Toujours ! Mais je crois que c'est le rôle des parents qui veut ça… Il y a les événements survenus à Paris l'année dernière qui nous ont fait prendre conscience qu'à tout moment, des innocents pouvaient être pris pour cible là où tu vis. Notre inquiétude a forcément augmenté.

Et puis, étant donné que ton travail n'est pas « stable » comme celui d'une personne salariée, on a toujours un peu peur qu'un problème arrive du jour au lendemain. Mais je suppose que ta génération doit faire avec pour s'en sortir.

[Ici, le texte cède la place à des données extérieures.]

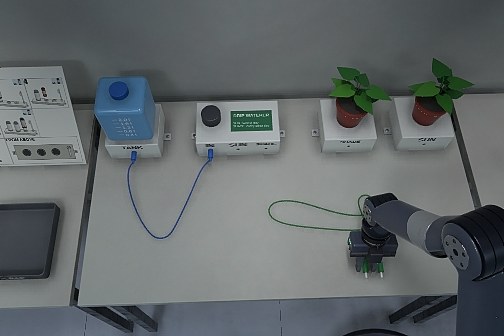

Tu penses que ma génération a moins de chance que la vôtre ?
Niveau travail, les choses sont plus difficiles pour vous. C'est certain. Mais vous avez aussi l'air plus à l'aise pour bouger, déjà parce que vous parlez bien mieux l'anglais que nous. Au final, c'est un autre mode de vie que vous connaissez.

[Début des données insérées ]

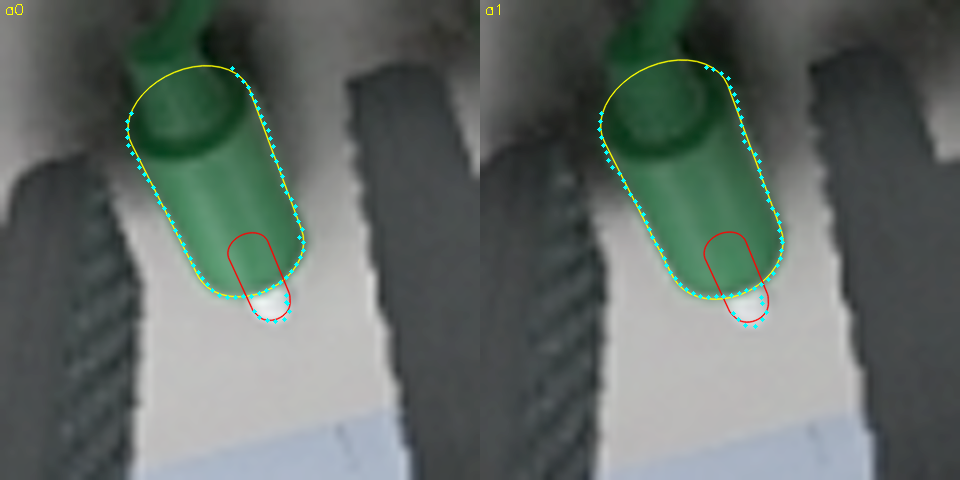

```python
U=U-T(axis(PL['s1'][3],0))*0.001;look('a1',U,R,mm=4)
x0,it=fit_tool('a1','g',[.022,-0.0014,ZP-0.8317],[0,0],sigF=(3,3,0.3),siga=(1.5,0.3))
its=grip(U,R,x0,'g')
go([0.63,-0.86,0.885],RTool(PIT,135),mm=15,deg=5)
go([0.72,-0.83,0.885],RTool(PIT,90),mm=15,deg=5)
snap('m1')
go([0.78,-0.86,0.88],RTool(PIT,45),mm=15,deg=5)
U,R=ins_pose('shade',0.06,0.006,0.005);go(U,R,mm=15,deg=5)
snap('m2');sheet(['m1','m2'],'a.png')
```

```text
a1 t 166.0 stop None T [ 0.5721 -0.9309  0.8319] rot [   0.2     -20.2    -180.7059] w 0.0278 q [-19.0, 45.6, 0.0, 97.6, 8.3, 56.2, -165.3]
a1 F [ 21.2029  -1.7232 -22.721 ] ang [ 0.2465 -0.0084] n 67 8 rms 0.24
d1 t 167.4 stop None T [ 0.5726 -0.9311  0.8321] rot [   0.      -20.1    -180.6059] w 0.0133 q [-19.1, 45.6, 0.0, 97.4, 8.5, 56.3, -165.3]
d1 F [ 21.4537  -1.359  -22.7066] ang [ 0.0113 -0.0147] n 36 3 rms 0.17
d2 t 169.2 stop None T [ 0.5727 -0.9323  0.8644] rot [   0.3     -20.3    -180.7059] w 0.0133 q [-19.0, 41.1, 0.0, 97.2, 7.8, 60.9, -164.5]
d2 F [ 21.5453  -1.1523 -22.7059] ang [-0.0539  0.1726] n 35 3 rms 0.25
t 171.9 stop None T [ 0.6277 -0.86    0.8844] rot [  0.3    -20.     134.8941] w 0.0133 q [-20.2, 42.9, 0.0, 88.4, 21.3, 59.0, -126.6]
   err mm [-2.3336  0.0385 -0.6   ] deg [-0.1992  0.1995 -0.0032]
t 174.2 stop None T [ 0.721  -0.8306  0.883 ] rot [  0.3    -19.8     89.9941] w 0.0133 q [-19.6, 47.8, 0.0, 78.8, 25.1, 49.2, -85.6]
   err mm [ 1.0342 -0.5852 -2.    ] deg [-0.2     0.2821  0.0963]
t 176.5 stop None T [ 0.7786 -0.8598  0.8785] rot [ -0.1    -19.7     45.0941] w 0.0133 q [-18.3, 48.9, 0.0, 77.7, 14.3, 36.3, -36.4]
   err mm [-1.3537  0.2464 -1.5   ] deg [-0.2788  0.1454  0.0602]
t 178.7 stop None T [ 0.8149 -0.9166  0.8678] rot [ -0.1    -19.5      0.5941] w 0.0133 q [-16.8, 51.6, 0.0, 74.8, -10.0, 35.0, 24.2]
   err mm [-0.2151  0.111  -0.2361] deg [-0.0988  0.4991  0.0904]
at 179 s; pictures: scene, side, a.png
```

Isa, 38 ans, bassiste au sein du groupe Triángulo de Amor Bizarro, Espagne

Isa : Tu m'imaginais devenir quel type d'adulte ?
Mère d'Isa : Je t'ai élevée de manière à ce que tu sois libre de prendre tes propres décisions. Je t'ai toujours encouragé à faire ce que tu voulais, en te précisant qu'il fallait que tu travailles et que tu sois indépendante. Nous n'avons pas de contacts haut placés, et tu n'es malheureusement pas une héritière. Sinon, notre famille a toujours été intéressée par la photographie, et j'ai cru à tort que ce serait également ton cas.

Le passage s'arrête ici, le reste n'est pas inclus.